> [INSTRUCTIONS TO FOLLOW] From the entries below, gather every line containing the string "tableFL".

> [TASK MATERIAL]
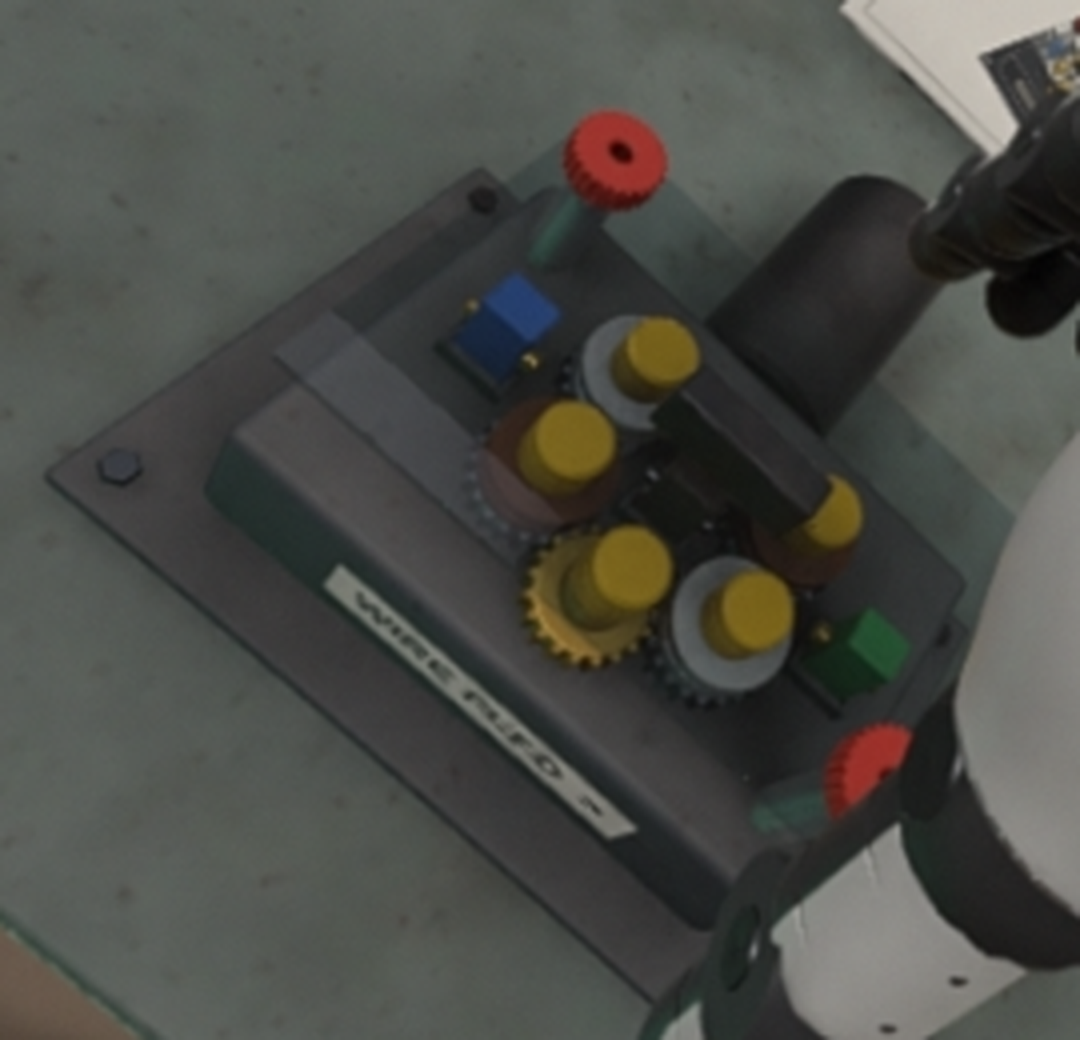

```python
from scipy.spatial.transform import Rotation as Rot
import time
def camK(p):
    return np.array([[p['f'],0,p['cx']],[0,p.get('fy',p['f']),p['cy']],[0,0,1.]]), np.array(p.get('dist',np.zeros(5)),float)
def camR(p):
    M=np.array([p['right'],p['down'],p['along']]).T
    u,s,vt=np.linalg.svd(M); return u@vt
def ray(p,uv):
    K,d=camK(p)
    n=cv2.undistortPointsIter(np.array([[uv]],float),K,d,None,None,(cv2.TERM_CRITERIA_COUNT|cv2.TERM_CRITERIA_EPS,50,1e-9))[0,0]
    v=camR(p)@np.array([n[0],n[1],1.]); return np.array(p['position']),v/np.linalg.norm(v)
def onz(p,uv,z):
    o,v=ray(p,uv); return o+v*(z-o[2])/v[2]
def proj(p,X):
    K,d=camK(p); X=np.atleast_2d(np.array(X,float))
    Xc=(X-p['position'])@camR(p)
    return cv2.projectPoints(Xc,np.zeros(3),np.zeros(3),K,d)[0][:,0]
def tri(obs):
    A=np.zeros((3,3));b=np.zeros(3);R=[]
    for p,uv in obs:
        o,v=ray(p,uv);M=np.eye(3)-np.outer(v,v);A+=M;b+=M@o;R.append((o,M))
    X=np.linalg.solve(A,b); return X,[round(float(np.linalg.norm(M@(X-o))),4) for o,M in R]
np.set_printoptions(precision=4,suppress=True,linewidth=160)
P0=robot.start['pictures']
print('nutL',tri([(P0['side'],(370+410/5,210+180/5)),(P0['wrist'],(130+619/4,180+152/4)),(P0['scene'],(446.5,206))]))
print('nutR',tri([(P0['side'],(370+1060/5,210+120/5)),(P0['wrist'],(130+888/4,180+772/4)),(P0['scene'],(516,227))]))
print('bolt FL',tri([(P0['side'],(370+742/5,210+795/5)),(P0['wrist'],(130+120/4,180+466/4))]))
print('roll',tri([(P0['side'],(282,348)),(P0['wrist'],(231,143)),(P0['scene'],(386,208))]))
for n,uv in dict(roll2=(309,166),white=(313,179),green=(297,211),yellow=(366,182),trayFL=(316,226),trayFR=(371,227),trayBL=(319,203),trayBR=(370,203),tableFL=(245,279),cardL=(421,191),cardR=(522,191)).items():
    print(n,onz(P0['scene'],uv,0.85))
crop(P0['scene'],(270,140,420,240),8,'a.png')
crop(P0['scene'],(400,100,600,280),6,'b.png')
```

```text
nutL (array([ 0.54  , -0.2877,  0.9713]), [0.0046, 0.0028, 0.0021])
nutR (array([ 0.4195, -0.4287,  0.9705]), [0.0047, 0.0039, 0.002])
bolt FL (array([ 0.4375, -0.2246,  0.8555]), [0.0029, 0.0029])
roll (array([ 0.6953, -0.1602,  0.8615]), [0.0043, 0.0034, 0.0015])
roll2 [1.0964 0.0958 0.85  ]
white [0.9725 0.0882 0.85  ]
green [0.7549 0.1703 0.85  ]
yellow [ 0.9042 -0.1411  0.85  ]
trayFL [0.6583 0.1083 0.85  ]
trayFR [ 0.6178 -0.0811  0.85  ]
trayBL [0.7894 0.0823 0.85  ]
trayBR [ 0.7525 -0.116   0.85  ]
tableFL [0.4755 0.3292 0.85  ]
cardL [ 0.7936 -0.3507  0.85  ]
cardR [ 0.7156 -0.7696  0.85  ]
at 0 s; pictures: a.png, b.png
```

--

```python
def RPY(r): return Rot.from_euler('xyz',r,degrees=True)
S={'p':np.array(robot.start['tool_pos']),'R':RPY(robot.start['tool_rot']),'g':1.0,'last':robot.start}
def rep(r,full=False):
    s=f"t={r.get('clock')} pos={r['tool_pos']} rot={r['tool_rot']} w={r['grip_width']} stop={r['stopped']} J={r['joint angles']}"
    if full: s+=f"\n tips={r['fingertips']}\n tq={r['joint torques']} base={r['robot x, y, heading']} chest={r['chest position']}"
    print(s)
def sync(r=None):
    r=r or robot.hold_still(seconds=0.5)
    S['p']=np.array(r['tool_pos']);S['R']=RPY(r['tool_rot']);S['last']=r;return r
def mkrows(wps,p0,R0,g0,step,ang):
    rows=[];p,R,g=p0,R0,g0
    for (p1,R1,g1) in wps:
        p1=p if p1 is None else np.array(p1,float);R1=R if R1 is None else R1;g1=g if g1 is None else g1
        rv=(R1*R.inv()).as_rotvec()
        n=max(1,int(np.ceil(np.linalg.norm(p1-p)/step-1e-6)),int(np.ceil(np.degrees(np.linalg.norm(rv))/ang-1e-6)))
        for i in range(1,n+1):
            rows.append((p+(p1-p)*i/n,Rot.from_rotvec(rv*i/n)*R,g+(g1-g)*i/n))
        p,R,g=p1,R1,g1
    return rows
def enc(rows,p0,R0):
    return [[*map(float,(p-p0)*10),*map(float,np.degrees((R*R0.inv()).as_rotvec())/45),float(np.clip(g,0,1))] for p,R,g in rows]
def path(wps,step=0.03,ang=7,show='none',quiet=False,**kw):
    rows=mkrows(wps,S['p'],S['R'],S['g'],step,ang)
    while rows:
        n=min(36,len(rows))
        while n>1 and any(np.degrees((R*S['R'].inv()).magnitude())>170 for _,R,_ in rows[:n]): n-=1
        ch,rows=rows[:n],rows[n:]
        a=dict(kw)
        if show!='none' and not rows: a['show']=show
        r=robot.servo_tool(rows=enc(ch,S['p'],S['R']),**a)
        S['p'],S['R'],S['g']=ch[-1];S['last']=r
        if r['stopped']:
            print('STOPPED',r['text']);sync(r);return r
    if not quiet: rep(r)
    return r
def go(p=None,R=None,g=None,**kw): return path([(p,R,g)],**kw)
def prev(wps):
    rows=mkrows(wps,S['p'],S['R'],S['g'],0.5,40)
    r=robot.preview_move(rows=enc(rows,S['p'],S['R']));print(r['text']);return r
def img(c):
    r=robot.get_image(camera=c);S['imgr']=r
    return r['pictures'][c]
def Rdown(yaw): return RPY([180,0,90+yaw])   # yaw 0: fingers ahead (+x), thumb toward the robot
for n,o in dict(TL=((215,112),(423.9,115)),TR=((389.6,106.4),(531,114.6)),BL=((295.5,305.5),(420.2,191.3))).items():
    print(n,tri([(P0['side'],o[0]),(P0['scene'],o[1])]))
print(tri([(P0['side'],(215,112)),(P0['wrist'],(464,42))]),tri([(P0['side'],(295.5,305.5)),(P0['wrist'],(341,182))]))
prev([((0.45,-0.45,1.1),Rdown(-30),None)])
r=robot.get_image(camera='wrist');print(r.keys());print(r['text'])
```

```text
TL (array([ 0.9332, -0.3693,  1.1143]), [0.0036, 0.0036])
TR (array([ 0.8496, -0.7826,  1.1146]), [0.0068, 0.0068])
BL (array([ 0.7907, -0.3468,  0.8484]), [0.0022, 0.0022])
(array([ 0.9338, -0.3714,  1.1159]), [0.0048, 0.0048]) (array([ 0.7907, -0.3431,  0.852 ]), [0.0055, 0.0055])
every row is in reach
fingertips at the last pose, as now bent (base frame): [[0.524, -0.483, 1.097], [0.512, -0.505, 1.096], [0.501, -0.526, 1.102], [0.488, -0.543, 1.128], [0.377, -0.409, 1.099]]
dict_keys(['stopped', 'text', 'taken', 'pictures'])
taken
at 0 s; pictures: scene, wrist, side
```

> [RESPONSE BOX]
for n,uv in dict(roll2=(309,166),white=(313,179),green=(297,211),yellow=(366,182),trayFL=(316,226),trayFR=(371,227),trayBL=(319,203),trayBR=(370,203),tableFL=(245,279),cardL=(421,191),cardR=(522,191)).items():
tableFL [0.4755 0.3292 0.85  ]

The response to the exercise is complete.